Dental Implant Attachment System Efficiency and Impact Changes in Geometry of Comparative Examples

[0102] The numerous previous designs were subject to investigation and tested for dental attachment system efficiency. Analysis of a dental implant attachment system is investigated for this invention.

[0103] The analysis was performed with the intent to support the innovative ideas of how to improve the geometry of the attachment system of the dental implant could avoid its rotation around its axis on the base of the acrylic implant overdenture denture.

[0104] The following two designs have been selected: the conventional dental attachment system with a round attachment housing and the current invention with an attachment housing along with tunnel or inverted U shape lockers and antirotating thorns.

[0105] As a preliminary study, a simplified case has been analyzed to investigate the possibility of improving a traditional design of the housing attachment. Simplifications include: [0106] * Moment or External Forces (M) [0107] * Reaction Moment (M.sub.R) [0108] * Reaction Forces (F.sub.R)

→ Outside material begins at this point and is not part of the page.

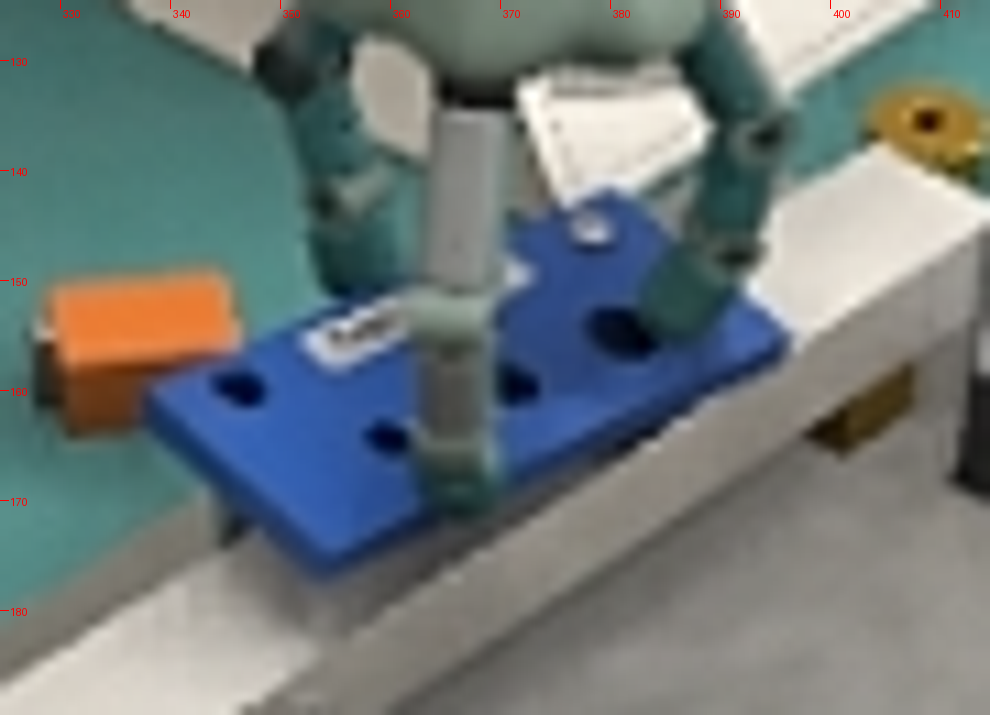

[0109] However, this report can be viewed as a comparative study-and the result relative to each other showing strong benefits of choosing the current inventions with a dental attachment system for removable prosthesis along with a tunnel or inverted U shape lockers and antirotating thorns.

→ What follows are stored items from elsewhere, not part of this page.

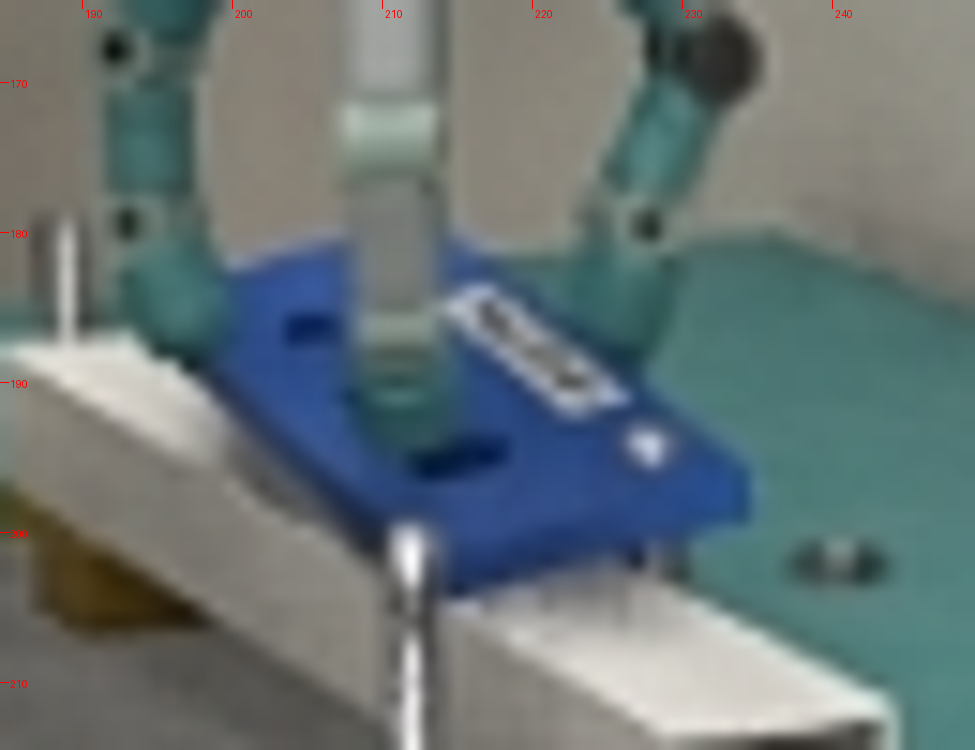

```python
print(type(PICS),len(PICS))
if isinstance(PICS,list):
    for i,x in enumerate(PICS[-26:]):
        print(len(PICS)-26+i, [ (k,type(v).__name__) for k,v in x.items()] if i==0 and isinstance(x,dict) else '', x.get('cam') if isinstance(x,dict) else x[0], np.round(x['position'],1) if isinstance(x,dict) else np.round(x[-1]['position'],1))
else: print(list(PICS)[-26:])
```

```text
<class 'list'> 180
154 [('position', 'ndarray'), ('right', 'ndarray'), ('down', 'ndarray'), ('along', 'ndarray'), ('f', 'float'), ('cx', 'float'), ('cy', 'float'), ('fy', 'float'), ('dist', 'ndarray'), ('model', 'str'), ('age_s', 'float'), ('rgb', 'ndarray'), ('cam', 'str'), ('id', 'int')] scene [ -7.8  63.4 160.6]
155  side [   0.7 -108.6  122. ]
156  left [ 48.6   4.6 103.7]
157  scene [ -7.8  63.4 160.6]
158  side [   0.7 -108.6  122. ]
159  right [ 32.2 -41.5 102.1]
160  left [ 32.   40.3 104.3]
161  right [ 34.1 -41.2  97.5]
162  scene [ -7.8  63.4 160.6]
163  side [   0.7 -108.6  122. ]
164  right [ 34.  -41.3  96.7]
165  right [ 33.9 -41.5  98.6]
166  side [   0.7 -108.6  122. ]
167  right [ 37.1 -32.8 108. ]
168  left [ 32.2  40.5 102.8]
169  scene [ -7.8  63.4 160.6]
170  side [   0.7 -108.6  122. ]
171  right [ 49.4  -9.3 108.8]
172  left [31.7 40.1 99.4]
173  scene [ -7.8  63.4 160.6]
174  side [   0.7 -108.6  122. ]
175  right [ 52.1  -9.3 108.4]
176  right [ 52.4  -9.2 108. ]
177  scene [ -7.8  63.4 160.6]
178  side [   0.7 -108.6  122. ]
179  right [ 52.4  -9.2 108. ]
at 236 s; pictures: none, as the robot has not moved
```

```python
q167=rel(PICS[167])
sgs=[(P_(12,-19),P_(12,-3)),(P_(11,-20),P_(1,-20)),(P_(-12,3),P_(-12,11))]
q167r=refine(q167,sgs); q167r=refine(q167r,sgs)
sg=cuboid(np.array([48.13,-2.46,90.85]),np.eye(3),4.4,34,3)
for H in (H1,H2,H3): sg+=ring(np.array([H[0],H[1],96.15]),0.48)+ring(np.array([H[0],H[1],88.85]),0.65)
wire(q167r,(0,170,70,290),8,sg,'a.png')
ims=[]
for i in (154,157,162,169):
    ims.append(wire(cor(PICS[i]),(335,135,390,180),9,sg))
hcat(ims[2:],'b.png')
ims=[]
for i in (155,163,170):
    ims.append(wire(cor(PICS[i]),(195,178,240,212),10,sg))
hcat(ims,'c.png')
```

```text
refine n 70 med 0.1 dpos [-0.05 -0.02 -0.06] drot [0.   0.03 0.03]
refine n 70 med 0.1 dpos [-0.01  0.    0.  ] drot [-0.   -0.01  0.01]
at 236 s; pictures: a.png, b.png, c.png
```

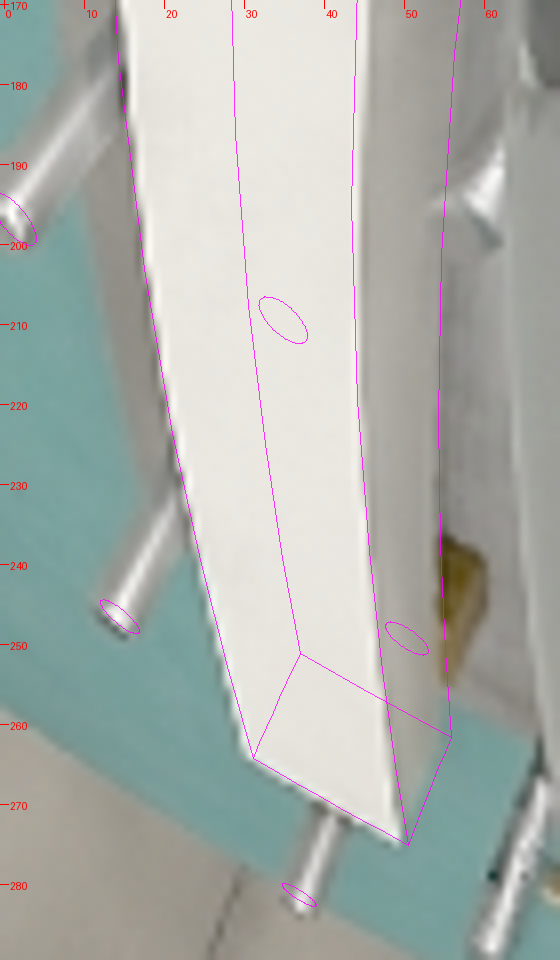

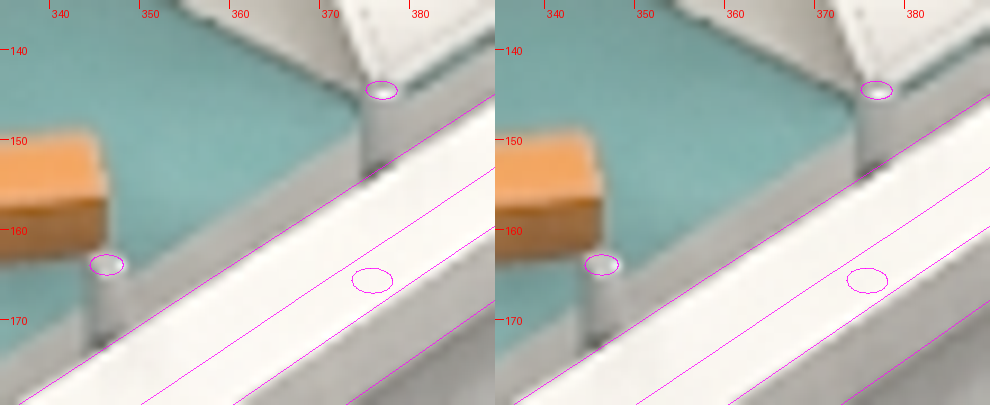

[0110] This short report intends to support the idea of how improving the geometry of the dental implant attachment system female component could avoid its rotation around its own axis on the acrylic denture.

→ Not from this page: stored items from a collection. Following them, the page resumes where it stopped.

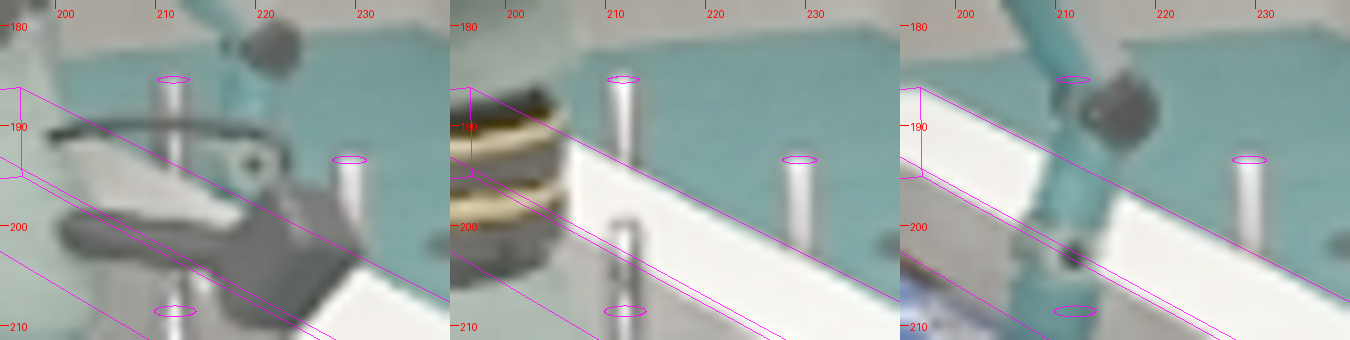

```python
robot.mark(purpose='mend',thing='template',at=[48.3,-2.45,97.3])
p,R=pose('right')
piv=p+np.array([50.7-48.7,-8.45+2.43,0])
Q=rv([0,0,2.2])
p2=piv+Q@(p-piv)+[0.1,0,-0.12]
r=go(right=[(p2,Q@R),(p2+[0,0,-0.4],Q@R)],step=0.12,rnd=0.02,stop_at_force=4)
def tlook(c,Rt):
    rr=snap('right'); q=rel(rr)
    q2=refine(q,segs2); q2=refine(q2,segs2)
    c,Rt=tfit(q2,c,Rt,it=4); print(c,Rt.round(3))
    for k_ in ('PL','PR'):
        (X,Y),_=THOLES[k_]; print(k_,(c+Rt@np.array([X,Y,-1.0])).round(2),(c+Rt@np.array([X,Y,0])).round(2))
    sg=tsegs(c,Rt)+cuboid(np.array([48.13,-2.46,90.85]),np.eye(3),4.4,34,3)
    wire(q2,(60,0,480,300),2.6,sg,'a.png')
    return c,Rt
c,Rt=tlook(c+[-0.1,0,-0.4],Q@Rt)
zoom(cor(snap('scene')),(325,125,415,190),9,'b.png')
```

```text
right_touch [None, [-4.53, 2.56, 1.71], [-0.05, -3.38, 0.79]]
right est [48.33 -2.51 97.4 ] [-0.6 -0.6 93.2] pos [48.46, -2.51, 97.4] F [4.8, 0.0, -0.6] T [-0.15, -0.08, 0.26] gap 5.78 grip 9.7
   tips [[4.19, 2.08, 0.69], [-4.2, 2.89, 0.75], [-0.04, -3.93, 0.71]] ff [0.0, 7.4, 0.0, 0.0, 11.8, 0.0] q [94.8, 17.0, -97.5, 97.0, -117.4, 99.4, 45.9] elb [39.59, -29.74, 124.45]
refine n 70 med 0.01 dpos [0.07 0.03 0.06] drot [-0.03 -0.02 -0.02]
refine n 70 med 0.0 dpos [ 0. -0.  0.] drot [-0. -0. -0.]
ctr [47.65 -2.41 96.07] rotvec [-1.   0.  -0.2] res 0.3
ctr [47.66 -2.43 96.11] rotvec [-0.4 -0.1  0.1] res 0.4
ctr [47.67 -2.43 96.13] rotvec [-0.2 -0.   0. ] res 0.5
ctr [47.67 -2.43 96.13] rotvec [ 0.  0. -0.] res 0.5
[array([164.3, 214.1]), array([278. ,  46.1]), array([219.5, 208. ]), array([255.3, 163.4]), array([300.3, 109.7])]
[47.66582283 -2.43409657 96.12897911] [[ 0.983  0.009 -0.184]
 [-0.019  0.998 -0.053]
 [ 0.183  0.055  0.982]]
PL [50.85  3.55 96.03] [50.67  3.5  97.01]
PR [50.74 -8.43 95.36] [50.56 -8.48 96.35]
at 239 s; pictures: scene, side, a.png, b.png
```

[0111] In this case, we are testing a conventional dental implant attachment system with a round housing to be inserted into the base of the acrylic denture. See FIG. 12.

[0112] When a moment (M) is applied to the implant attachment housing, the only thing blocking the rotation of the housing is the reaction moment (M.sub.R) created by the adhesive properties of the acrylic (see FIG. 13).

[0113] After simulating this case, it is possible to confirm that the high stress area (see FIG. 14) is the interface between the acrylic of removable denture and the implant attachment system housing or female component, where the adhesion properties are expected to be low, which leads to failure allowing the housing to freely rotate in the acrylic.

[0114] In the other case, the current inventions with the attachment housing along with arched or tunnel shape lockers and antirotating thorns avoid the rotation. Thus, it is proposed to improve the geometry of the housing in the present innovations, as seen in FIG. 15.

[0115] When a moment (M) is applied to the female component or the housing, in this case, even if we assume the adhesive properties of the acrylic are low, the housing will not be able to rotate around its own axis, because of the reaction force (F.sub.R) created by the improved geometry as seen in FIG. 16.

[0116] After simulating this case, it is possible to confirm that even when setting the adhesive properties as nonexistent there is still rotation blocking by the acrylic (see FIG. 17).

[0117] In the conclusion, from experience, the bonding (in the case of conventional dental attachment with a round attachment housing) between the acrylic and the metallic housing is broken quickly after installation, allowing the housing to rotate freely in the denture.

[0118] The proposal shows, that the current invention would prevent rotation even when there is no adhesion between housing and denture, because of the reaction force from the acrylic created by the enhanced geometry of the housing (see FIG. 18).